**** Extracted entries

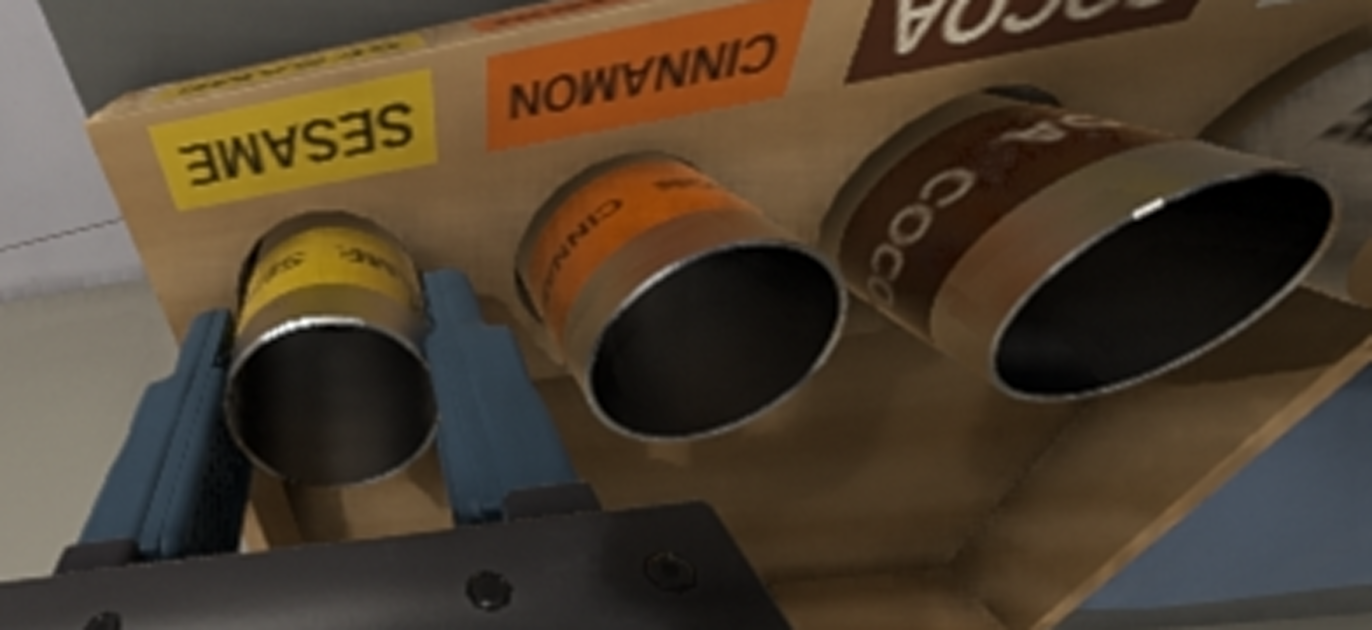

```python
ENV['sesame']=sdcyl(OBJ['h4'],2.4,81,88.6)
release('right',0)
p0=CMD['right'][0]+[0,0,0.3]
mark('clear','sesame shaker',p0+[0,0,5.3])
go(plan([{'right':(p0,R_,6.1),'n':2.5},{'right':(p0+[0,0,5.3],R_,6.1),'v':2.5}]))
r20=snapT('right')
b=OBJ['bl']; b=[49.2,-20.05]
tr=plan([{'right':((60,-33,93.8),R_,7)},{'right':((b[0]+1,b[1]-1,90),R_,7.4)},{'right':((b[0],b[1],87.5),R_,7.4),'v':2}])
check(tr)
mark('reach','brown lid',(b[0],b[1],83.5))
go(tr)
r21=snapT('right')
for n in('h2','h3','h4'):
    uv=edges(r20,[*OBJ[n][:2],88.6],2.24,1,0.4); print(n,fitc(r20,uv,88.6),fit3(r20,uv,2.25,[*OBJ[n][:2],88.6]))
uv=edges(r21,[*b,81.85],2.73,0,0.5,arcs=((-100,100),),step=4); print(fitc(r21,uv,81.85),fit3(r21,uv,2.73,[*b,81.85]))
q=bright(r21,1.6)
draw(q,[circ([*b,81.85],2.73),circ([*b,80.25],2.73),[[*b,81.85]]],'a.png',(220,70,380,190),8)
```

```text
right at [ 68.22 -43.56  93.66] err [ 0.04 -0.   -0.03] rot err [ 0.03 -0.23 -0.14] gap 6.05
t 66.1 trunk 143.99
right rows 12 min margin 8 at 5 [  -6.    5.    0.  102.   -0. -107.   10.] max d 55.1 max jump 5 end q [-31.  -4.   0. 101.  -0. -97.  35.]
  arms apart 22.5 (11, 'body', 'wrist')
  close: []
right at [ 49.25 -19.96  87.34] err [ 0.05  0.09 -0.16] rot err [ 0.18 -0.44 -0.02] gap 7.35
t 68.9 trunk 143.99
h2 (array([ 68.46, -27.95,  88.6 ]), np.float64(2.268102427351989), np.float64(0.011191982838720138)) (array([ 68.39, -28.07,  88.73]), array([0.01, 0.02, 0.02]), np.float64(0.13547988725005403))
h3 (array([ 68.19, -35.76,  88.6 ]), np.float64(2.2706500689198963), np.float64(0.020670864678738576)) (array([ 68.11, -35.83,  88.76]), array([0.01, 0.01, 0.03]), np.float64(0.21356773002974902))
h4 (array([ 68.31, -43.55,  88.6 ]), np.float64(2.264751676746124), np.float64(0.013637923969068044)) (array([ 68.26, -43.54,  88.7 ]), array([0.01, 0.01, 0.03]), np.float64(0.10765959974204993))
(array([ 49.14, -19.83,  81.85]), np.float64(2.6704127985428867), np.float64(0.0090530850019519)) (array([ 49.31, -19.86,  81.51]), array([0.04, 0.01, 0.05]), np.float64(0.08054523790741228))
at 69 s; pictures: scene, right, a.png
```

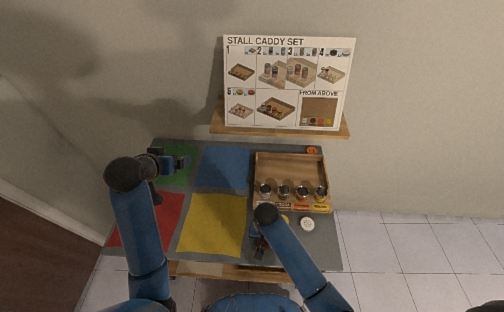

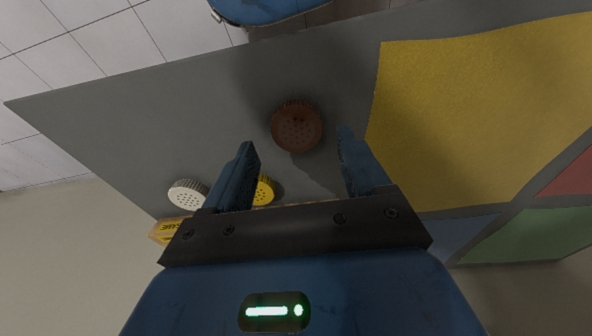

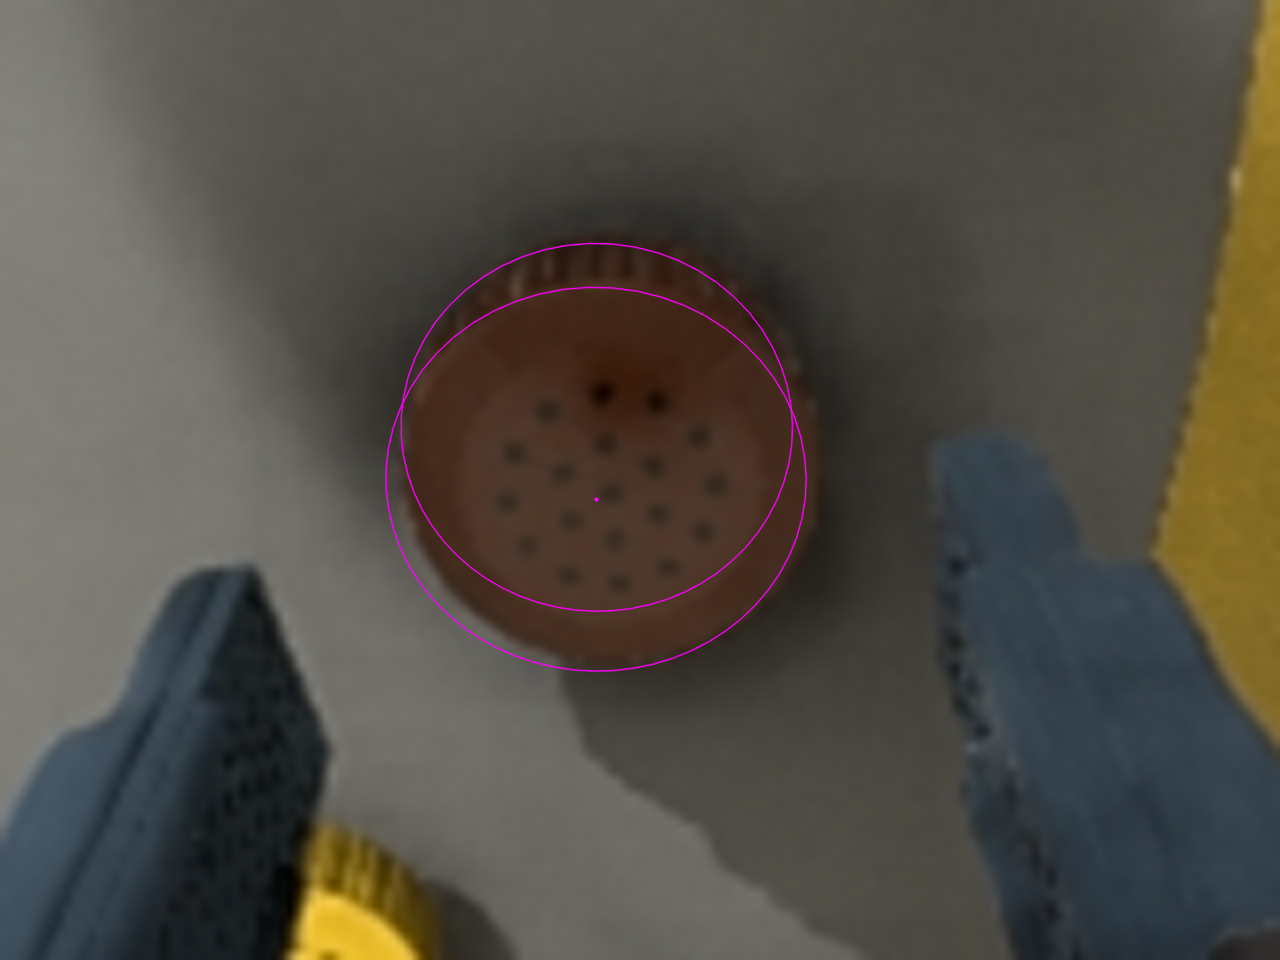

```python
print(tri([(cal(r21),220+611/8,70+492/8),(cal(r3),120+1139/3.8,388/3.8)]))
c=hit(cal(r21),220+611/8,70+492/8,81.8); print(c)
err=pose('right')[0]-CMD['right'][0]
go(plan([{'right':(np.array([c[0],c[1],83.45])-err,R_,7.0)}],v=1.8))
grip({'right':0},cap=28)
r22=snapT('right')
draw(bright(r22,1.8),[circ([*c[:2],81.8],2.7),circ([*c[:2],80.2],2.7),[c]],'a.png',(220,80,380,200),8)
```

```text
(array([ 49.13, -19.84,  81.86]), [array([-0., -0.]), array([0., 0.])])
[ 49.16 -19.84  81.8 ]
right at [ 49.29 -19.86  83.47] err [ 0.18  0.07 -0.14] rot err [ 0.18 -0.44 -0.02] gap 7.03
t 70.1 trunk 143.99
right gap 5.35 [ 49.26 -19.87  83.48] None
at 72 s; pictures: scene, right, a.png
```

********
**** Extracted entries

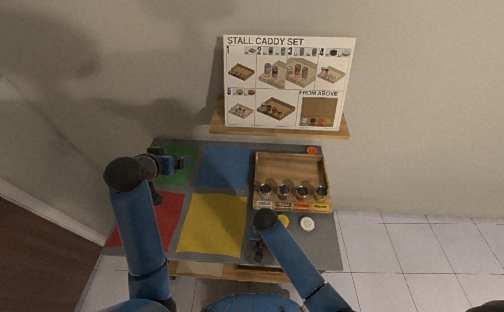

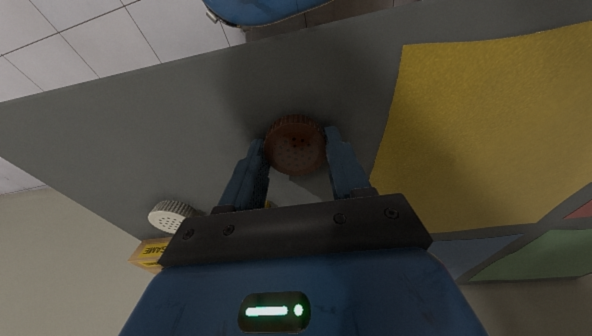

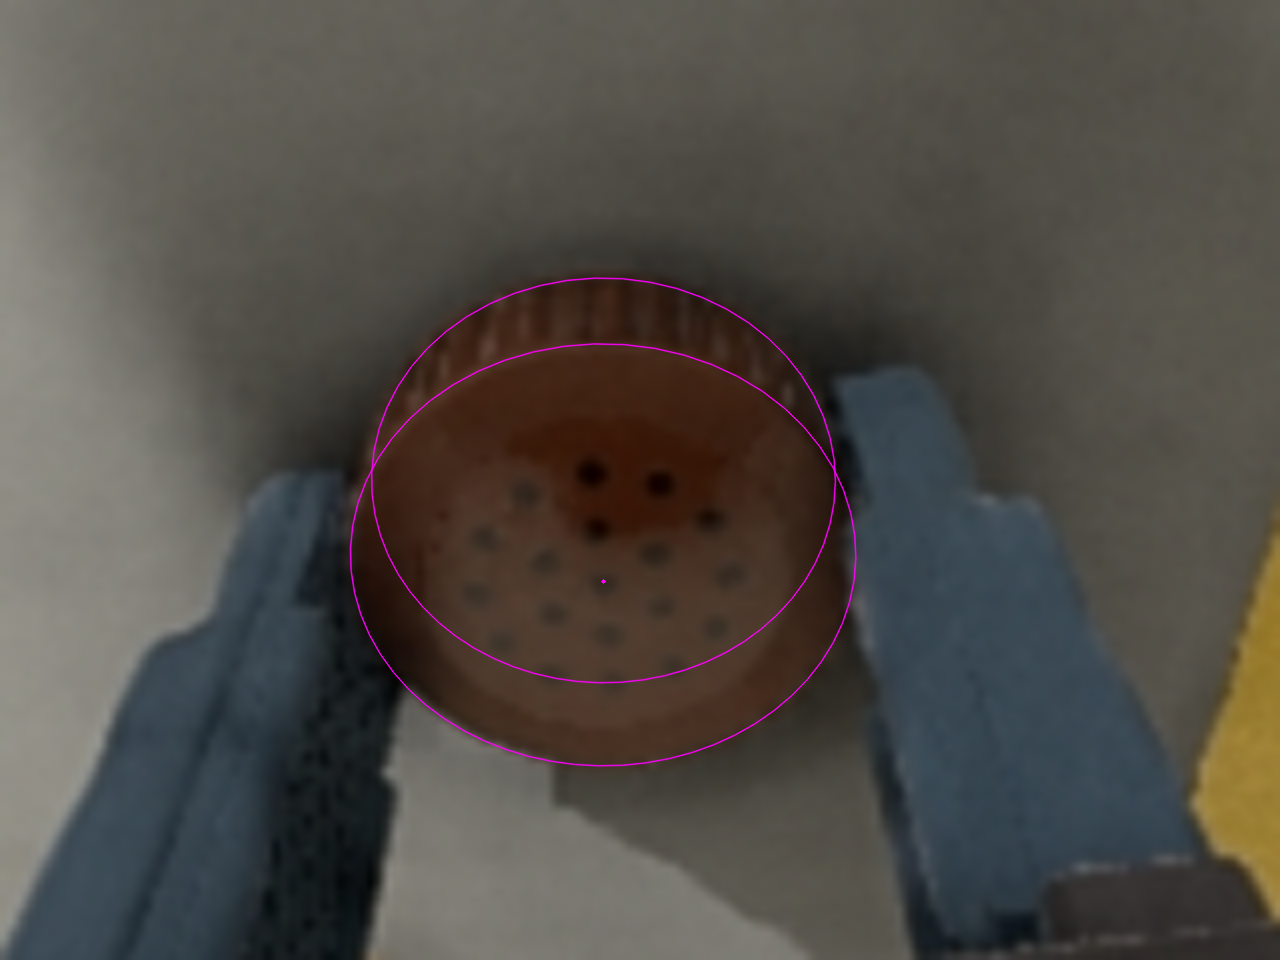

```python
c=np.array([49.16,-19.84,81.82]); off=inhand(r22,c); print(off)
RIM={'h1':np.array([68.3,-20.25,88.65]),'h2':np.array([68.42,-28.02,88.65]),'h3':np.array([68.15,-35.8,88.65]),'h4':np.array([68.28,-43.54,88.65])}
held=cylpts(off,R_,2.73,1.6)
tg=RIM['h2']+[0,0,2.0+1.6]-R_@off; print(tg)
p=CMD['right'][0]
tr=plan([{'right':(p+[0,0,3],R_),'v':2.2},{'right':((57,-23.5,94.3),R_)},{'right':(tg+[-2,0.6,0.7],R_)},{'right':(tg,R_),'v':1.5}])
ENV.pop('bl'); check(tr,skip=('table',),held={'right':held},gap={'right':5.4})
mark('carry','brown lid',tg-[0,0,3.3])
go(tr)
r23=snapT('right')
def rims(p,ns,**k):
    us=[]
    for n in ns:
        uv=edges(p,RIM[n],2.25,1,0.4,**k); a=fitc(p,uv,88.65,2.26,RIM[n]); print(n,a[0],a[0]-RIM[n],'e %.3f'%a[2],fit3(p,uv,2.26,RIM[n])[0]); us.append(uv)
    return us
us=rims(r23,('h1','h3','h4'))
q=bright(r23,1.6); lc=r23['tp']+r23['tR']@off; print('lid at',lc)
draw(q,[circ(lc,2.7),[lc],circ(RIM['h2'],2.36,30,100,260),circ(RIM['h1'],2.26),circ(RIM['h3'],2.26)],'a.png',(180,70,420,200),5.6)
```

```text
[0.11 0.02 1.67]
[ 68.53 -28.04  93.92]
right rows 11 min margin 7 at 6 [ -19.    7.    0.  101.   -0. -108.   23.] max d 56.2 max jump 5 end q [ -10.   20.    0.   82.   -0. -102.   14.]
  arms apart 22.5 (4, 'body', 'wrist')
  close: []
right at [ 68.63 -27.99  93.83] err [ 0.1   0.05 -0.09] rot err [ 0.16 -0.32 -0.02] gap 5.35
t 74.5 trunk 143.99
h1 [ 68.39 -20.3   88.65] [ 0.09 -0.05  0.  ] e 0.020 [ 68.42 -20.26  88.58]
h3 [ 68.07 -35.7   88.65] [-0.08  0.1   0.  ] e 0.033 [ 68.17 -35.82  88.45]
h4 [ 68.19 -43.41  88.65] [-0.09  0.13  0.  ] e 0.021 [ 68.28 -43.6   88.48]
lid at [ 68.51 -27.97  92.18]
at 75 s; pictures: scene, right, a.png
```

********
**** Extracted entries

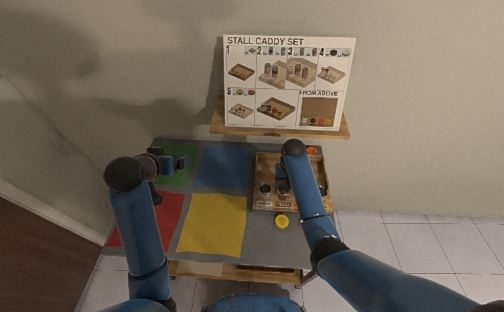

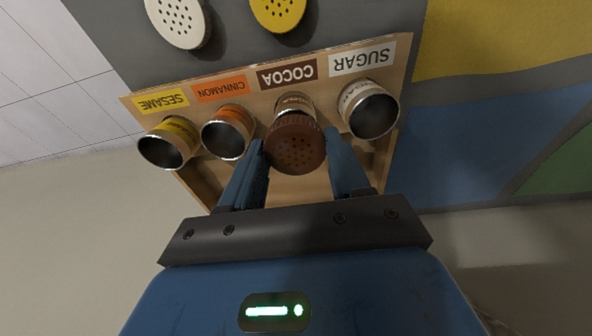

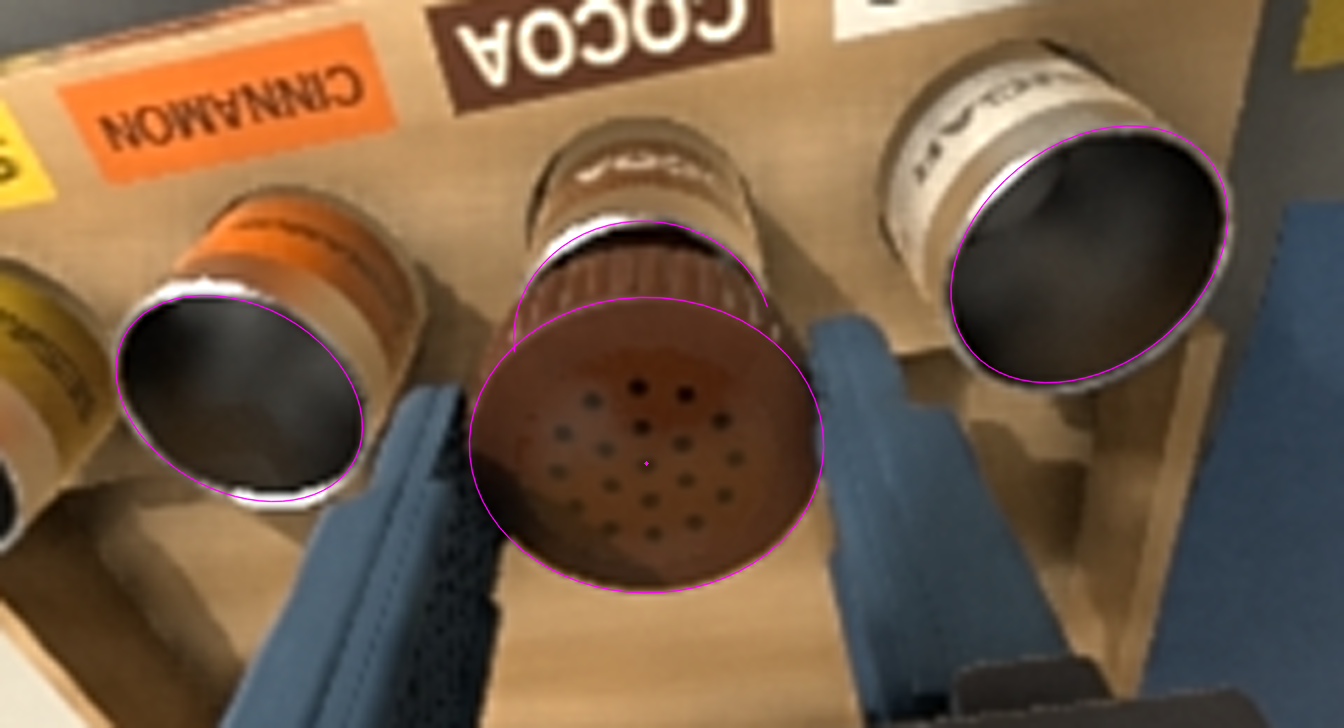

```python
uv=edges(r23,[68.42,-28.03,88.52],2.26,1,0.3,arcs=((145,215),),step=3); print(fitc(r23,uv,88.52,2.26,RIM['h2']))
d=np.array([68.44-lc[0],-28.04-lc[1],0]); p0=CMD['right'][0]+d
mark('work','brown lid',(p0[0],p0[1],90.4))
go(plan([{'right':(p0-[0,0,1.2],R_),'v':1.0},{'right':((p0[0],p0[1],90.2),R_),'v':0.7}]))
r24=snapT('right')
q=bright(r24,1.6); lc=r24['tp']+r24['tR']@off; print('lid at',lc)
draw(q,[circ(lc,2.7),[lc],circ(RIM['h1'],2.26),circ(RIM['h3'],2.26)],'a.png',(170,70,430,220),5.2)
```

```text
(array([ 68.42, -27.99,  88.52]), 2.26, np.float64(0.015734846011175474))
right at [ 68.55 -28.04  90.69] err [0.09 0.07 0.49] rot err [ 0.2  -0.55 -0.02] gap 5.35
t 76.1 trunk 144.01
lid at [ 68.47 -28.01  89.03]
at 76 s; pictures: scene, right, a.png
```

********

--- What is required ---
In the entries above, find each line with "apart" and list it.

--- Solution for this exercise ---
  arms apart 22.5 (11, 'body', 'wrist')
  arms apart 22.5 (4, 'body', 'wrist')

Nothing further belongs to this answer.